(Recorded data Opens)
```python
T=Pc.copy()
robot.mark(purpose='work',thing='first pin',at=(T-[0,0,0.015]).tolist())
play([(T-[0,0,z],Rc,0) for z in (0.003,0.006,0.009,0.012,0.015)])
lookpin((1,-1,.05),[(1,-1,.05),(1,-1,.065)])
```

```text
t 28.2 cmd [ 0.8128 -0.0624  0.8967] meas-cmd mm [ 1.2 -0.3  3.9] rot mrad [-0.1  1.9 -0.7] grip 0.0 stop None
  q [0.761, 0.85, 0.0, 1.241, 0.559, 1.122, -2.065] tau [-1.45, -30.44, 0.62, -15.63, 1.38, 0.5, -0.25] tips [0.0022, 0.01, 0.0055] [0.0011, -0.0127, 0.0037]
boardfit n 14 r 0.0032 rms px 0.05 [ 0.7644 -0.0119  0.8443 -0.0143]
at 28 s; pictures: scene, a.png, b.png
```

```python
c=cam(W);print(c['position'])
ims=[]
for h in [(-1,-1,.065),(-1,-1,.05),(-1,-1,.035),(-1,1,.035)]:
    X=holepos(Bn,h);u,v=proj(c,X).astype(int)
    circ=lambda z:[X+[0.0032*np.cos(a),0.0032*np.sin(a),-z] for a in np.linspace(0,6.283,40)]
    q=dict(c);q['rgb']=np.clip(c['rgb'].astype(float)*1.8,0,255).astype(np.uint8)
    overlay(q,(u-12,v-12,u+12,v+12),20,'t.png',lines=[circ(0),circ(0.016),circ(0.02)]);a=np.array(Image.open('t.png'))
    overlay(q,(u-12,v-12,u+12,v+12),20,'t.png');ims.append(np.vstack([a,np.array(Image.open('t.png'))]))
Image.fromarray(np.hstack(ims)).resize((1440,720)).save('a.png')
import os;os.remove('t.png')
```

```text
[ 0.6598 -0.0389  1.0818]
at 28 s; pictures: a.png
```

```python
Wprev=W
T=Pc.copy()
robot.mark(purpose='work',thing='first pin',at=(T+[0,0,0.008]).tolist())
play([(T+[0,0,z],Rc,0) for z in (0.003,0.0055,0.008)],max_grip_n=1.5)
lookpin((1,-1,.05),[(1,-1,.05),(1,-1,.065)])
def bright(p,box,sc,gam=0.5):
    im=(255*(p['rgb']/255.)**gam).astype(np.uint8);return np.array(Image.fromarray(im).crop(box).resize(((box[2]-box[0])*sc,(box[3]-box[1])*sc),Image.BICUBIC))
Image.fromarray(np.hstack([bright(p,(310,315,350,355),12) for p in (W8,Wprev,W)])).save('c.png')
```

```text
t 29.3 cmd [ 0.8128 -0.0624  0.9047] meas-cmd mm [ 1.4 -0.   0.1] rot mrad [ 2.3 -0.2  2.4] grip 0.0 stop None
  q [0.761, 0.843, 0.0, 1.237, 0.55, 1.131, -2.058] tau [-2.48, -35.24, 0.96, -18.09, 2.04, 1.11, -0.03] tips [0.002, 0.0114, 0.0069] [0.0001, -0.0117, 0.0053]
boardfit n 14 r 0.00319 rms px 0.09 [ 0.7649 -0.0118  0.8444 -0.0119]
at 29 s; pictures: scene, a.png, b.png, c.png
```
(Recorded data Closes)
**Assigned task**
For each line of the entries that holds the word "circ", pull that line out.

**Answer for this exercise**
    circ=lambda z:[X+[0.0032*np.cos(a),0.0032*np.sin(a),-z] for a in np.linspace(0,6.283,40)]
    overlay(q,(u-12,v-12,u+12,v+12),20,'t.png',lines=[circ(0),circ(0.016),circ(0.02)]);a=np.array(Image.open('t.png'))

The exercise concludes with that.